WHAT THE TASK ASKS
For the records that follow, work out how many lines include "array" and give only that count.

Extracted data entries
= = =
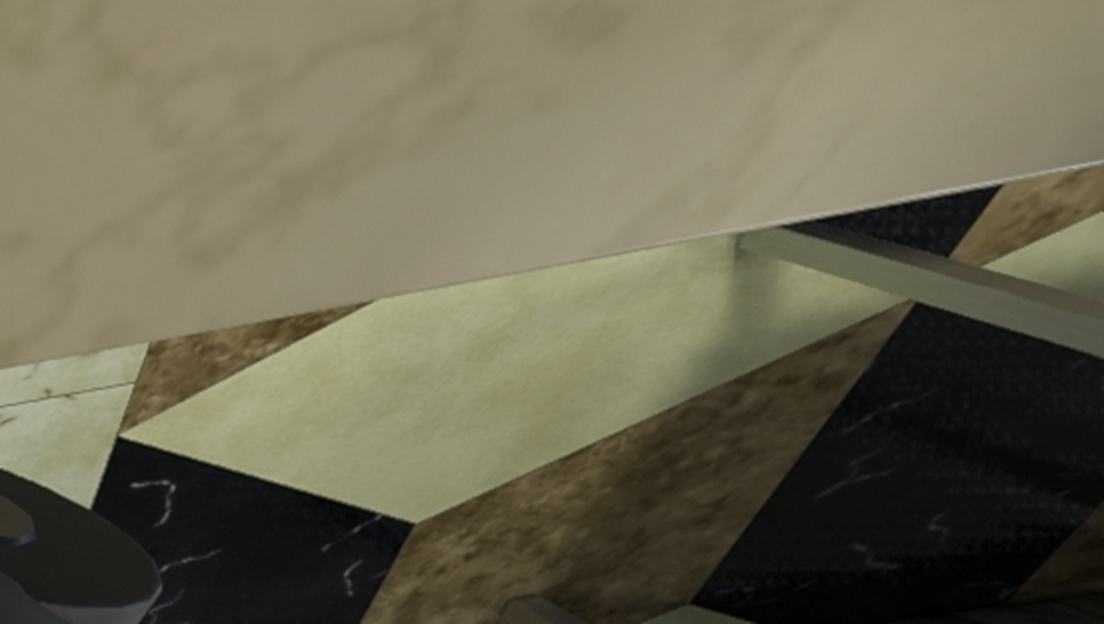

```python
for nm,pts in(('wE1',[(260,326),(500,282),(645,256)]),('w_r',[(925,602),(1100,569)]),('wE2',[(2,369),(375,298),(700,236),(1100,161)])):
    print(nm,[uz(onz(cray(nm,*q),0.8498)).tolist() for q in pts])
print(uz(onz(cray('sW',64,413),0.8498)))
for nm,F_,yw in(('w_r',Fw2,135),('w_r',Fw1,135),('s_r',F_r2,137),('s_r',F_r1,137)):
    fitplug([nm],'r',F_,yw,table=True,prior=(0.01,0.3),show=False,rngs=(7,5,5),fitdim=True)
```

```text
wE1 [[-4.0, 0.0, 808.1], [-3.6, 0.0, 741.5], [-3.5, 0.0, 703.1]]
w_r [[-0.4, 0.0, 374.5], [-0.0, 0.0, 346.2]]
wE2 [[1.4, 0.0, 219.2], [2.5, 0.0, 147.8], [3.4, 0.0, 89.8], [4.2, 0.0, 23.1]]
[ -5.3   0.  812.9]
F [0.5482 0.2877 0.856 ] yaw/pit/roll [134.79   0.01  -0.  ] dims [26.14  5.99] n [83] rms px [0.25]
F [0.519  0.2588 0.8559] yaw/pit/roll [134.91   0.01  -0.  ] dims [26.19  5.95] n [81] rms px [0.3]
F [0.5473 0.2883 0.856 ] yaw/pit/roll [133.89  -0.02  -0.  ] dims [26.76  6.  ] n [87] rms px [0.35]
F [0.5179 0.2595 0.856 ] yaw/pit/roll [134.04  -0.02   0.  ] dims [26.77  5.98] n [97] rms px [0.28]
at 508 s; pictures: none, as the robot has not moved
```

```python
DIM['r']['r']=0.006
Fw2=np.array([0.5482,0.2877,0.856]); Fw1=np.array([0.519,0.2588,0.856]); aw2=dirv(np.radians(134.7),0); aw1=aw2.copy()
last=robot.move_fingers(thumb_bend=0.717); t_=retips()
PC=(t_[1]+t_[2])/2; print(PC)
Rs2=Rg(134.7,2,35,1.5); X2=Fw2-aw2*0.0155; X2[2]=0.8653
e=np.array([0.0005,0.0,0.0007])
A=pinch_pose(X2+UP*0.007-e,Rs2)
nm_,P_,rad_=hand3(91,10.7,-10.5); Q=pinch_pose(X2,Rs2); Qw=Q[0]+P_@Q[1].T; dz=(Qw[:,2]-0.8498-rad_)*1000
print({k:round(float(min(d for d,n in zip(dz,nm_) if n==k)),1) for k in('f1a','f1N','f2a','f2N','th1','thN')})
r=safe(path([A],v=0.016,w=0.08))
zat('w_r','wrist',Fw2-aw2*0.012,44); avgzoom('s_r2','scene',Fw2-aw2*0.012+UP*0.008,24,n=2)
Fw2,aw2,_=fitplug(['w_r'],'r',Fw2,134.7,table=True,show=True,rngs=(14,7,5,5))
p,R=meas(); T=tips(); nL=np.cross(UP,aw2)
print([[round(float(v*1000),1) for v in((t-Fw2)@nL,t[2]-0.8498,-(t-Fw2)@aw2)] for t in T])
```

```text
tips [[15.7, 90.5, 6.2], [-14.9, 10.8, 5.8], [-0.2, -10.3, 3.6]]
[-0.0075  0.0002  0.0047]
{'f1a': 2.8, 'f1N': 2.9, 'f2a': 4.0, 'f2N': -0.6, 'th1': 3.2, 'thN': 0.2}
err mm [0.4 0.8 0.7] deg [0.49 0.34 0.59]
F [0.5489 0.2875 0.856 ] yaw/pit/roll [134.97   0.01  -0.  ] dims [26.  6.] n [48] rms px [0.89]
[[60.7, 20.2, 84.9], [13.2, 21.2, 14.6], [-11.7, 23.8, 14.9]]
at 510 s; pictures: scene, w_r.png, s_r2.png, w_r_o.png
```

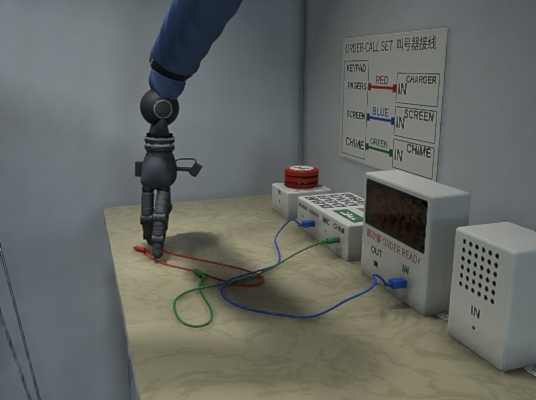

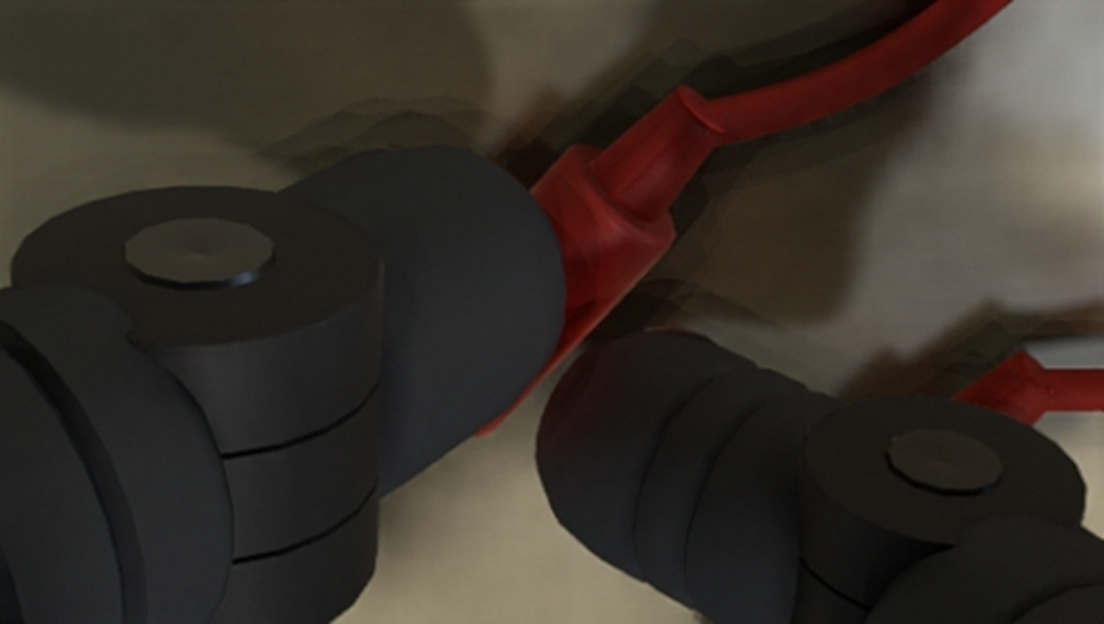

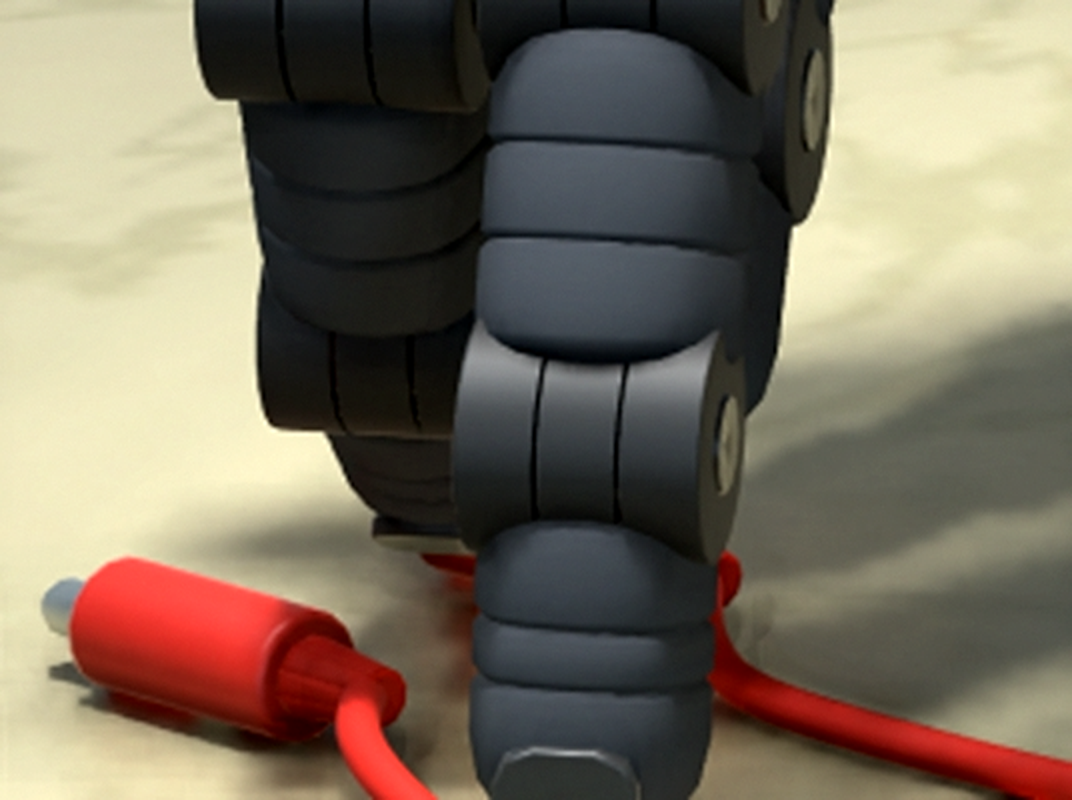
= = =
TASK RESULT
2